Ratdog - made up of lead guitarist Mark Karan, keyboardist Jeff Chimenti, sax player Kenny Brooks and bassist Robin Sylvester - provides that unpredictable spark that keeps Weir happy to be on the road almost as much as his old band was at its peak.

"This band now is spitting fire," he says. "The more you play, the better you get."

If you Go! ...
What: Ratdog
Where: Mid-Hudson Civic Center, 14 Civic Center Plaza, Poughkeepsie
When: 6:30 p.m. March 28
Tickets: $29.50
Call: 454-5800

Here's what Weir has to say about new versions of old songs, releasing new tunes, embarking on new tours and collaborating with other musicians and taking new directions.

"There is a continuum that is carried on now that flies in the face of completely reinventing the tune," Weir says. "The tunes are made to be reinvented over time anyway, organically. So I don't see much point in summarily dismissing what the tune amounted to in the first place when we trotted it out with Jerry."

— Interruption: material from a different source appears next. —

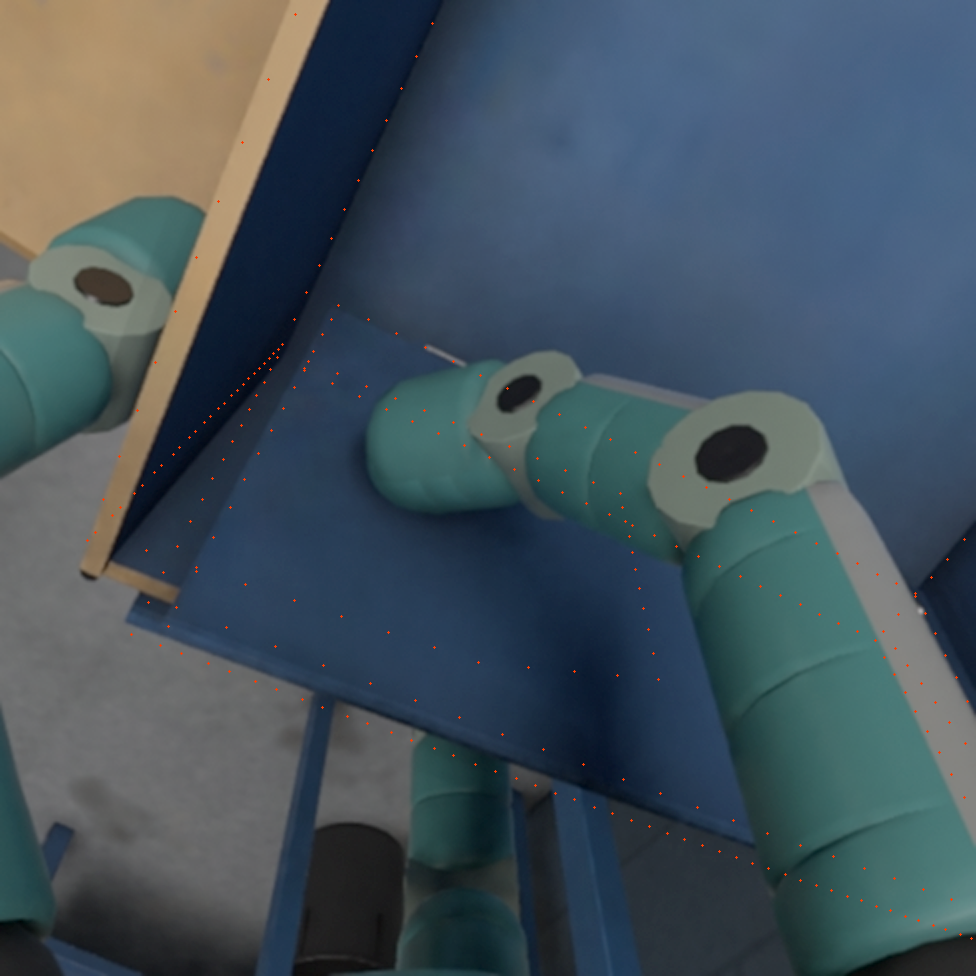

Concertgoers and fans can order discs of the show while at the venue or online at That cyberspace location will also be where the band's next set of releases will appear.
"I don't know if making a record is the way for us. To me, a CD is an arbitrary constraint to put on a bunch of tunes that may or may not be related in any way, except being written around the same time. Since we have Pro Tools and such, why not put them out as they get done? Most people in our demographic get their music from downloading anyway. This way, there is no buying tunes people are not interested in ... so if they pop up one at a time, people will be more into 'em!"

In addition to a new set of tunes that will pop into the rotation this tour, look for a possible reincarnation of "The Dead," the entity that has toured off and on over the past three years. But more interestingly, Weir has found himself fronting trios and thinking about one day hitting the road in a quartet setting with some familiar colleagues.

"Phil and I each have our own hot hands these days, but I really think the most interesting idea is to forget other members and just go out as the four core members. I have recently played in a couple trios and just had a ball - the first was with my drummer Jay Lane and (bassist) Rob Wassermann. Over time we have developed a vocabulary. The other was with Jay and Les Claypool. I was down at NAMM show in Los Angeles and ran into Bootsy Collins. He and a good drummer would be fun."

For Weir, the notion of leading a trio without a "lead" voice is not foreign to him.

"I can take what I do and consider that soloing - I'm blowin' when I'm playing. There is nothing staid about what I do. Maybe I'm not playing a lot of melodic stuff, but there's a lot of development happening." As with so many aspects of his career, he says, "I never go back to the same place."